MONTREAL (CUP) – Two years ago, 16-year-old Adam Maler and 20 friends made their hardcore hockey-watching habit even more interesting: they started a pool in which each participant bet $20 on a dream team of players they draft over the Internet. At the end of the season, the person whose team had scored the most points won the pot.

Maler said he joins the yearly pool for entertainment as much as for the potential gain.

“It’s not just because I can win nearly $400. I also do it for fun and for bragging rights,” he admitted.

Maler and his friends represent a growing number of minors who gamble through online casinos and sports-betting sites, both for fun and for money.

But McGill Educational and Counseling Psychology professors Jeffrey Derevensky and Rina Gupta are not sure these games are such innocent pastimes.

Derevensky and Gupta have been researching youth gambling for 11 years, and are currently working on a study that will examine youth Internet gambling and attempt to create a profile of online gamblers.

Derevensky and Gupta plan to interview 2,500 Montreal-area teens, as well as 1,000 adults. They will question their subjects through Web sites they have set up to establish how online gambling habits in teens develop into serious addictions in university-aged adults.

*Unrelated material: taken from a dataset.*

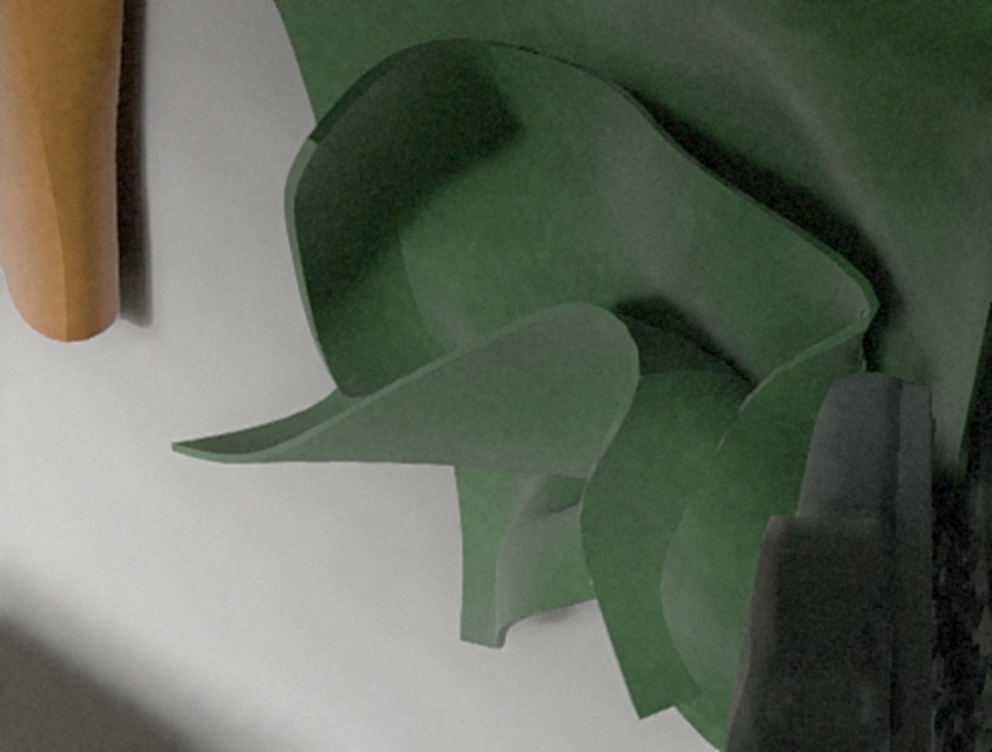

Some studies have suggested that 18- to 25-year-olds have a higher rate of online gambling problems.

“Now if that’s true, those problems had to come from somewhere,” said Derevensky.

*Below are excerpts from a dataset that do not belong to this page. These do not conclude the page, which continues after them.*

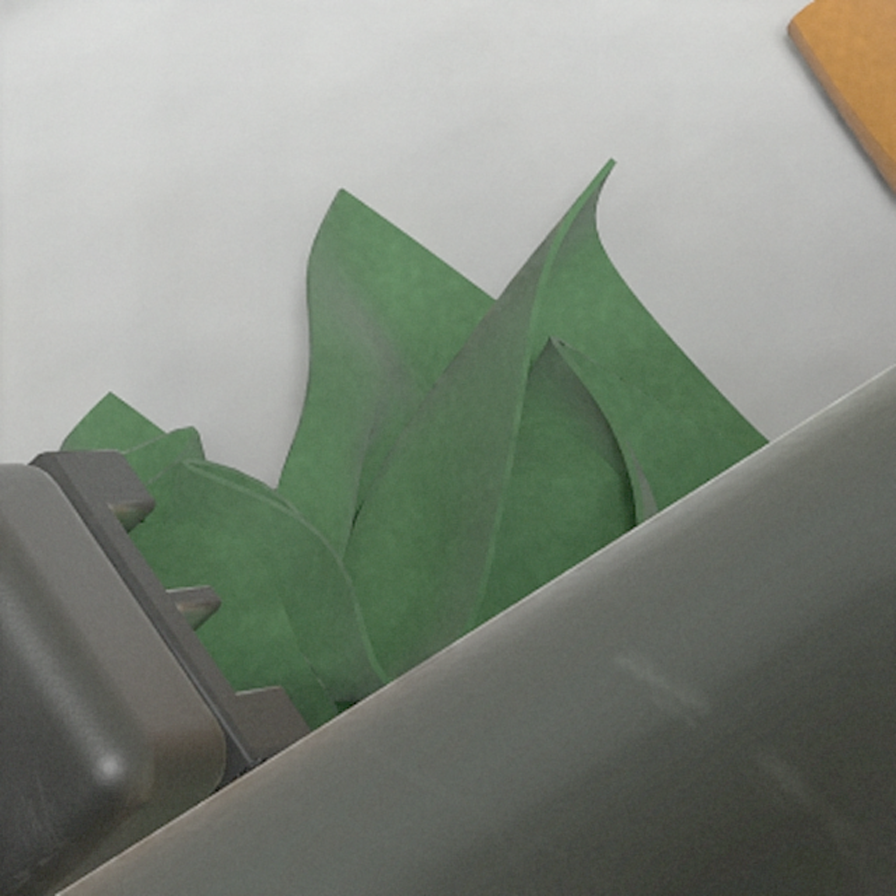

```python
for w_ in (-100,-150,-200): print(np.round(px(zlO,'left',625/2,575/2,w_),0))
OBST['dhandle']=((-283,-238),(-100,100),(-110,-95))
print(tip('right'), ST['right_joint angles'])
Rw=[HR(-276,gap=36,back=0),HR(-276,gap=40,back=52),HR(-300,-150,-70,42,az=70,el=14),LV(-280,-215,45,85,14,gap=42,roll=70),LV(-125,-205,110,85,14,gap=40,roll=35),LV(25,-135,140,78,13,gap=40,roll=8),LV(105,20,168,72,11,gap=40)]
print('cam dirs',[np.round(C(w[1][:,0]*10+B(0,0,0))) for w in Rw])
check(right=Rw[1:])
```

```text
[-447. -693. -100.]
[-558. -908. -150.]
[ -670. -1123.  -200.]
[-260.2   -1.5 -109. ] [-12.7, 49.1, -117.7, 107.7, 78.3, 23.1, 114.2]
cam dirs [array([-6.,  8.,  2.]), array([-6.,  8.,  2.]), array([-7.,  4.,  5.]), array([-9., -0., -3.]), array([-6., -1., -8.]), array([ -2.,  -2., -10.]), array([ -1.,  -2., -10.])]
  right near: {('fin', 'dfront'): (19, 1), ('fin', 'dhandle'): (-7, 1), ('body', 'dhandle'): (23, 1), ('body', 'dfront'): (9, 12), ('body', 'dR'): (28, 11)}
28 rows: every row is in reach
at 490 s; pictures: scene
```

In past studies, it has been found that 55 per cent of youth aged 10 to 17 participate in real gambling. Of those, 13 per cent have a gambling addiction-twice the rate of adult gamblers.

Derevensky and Gupta have found that, contrary to popular opinion, money is not the only explanation for youth gambling.

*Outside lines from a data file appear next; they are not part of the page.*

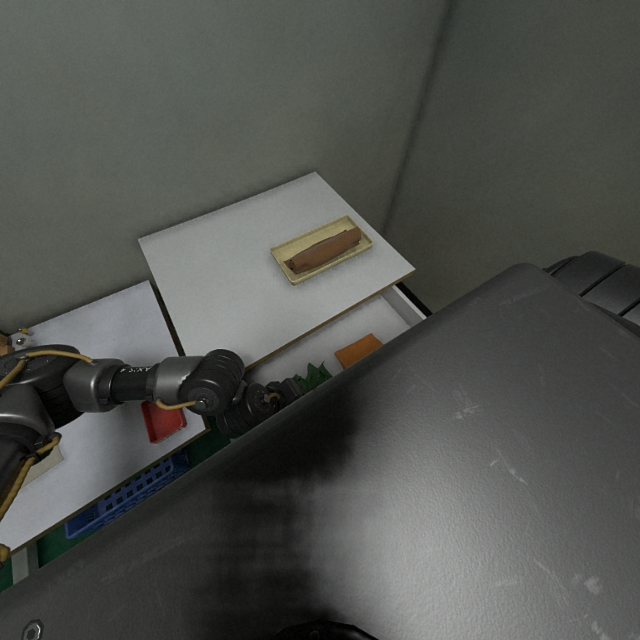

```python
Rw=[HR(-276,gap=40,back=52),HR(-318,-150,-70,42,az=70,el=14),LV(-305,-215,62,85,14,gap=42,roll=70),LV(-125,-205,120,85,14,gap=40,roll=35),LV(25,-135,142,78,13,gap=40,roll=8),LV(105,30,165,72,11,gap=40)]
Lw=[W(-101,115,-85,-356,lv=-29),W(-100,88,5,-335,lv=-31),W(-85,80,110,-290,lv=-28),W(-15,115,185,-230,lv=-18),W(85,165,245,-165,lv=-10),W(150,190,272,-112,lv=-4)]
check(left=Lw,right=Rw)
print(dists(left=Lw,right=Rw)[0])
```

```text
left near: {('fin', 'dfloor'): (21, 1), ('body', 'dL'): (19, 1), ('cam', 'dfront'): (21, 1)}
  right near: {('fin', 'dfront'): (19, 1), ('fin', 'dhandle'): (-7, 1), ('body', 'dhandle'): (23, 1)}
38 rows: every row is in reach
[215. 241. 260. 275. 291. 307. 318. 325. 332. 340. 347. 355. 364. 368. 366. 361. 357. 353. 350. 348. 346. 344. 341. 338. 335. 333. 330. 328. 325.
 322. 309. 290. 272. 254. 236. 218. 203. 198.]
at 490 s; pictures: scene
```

“The three predominant reasons all adolescents report gambling are for the excitement it brings, for enjoyment and to win money,” said a September press release on the study.

While the professors haven’t yet determined how many young people gamble over the Internet for money, Derevensky said they had a fairly good idea of how many minors gamble for fun, using virtual money.

“It becomes more serious when they start to use real money,” he said.

Maler admitted that gambling for cash is more of a thrill.

“Gambling is more exciting when I know I could win money,” Maler said.

Gupta worries that it is becoming too easy for youth to gamble for money online.

“One of our big concerns is that you may no longer need a credit card. If a kid finds a way to circumvent that, and poses as someone else by using an online bank account instead, that’s where real problems can arise,” she said.

Like most students interviewed by The Daily, Jonathan Hiltz, a science student, does not think online gambling is an issue.

“Well, I don’t do it, and I don’t know anyone who does. I don’t think it’s a big problem,” he said.

But another student, who spoke on condition of anonymity, disagreed.

“Gambling is not something most people would admit to doing.”

The few statistics available on Internet gambling show that the convenience and anonymity of virtual casinos are enticing to some adults between 18 and 25.

A study conducted by Anca Ialomiteanu and Edward M. Adlaf of U of T’s Centre for Addiction and Mental Health, found that 4.4 per cent of adults between the ages of 18 and 29 gambled online in 2000.

But because Internet gambling is a relatively new phenomenon, researchers do not yet know how many gamblers are playing excessively. One thing that is certain is that the numbers are on the rise, according to Monique Cote, a counsellor with a provincial help line for online gambling.

“Over the past eight years, the number of calls we received from troubled internet gamblers has doubled,” she said.

Online gambling is illegal in Canada under the Criminal Code. But that doesn’t stop Canadians from playing at more than 2,000 foreign-based gambling Web sites.

“The Internet in general is something legislators need to look at regulating,” said Gupta. “But yes, definitely, we want to make sure legislators protect kids from gambling on the Internet.”

Gupta and Derevensky expect to release their study’s preliminary results by May 2004.